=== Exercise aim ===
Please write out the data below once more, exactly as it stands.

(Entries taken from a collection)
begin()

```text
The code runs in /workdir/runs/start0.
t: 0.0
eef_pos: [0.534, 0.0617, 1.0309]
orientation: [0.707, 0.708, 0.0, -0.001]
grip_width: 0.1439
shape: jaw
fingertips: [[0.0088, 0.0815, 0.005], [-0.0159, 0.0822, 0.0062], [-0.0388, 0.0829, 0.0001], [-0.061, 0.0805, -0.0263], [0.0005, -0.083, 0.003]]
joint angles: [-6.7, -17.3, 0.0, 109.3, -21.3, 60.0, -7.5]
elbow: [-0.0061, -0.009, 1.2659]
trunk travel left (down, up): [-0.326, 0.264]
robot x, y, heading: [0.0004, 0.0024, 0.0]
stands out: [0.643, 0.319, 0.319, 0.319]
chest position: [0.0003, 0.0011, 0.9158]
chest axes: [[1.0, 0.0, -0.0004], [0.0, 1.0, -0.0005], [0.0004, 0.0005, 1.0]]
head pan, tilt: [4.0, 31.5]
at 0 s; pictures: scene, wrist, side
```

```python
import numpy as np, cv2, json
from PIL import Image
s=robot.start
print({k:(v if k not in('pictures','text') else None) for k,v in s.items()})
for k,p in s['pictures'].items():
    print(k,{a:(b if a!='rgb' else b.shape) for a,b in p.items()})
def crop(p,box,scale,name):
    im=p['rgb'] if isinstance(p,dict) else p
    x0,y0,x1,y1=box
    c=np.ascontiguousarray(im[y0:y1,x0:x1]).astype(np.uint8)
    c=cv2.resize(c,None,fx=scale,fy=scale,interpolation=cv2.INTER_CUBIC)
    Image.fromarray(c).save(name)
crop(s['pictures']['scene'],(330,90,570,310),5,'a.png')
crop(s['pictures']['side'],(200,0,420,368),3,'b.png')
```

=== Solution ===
begin()

```text
The code runs in /workdir/runs/start0.
t: 0.0
eef_pos: [0.534, 0.0617, 1.0309]
orientation: [0.707, 0.708, 0.0, -0.001]
grip_width: 0.1439
shape: jaw
fingertips: [[0.0088, 0.0815, 0.005], [-0.0159, 0.0822, 0.0062], [-0.0388, 0.0829, 0.0001], [-0.061, 0.0805, -0.0263], [0.0005, -0.083, 0.003]]
joint angles: [-6.7, -17.3, 0.0, 109.3, -21.3, 60.0, -7.5]
elbow: [-0.0061, -0.009, 1.2659]
trunk travel left (down, up): [-0.326, 0.264]
robot x, y, heading: [0.0004, 0.0024, 0.0]
stands out: [0.643, 0.319, 0.319, 0.319]
chest position: [0.0003, 0.0011, 0.9158]
chest axes: [[1.0, 0.0, -0.0004], [0.0, 1.0, -0.0005], [0.0004, 0.0005, 1.0]]
head pan, tilt: [4.0, 31.5]
at 0 s; pictures: scene, wrist, side
```

```python
import numpy as np, cv2, json
from PIL import Image
s=robot.start
print({k:(v if k not in('pictures','text') else None) for k,v in s.items()})
for k,p in s['pictures'].items():
    print(k,{a:(b if a!='rgb' else b.shape) for a,b in p.items()})
def crop(p,box,scale,name):
    im=p['rgb'] if isinstance(p,dict) else p
    x0,y0,x1,y1=box
    c=np.ascontiguousarray(im[y0:y1,x0:x1]).astype(np.uint8)
    c=cv2.resize(c,None,fx=scale,fy=scale,interpolation=cv2.INTER_CUBIC)
    Image.fromarray(c).save(name)
crop(s['pictures']['scene'],(330,90,570,310),5,'a.png')
crop(s['pictures']['side'],(200,0,420,368),3,'b.png')
```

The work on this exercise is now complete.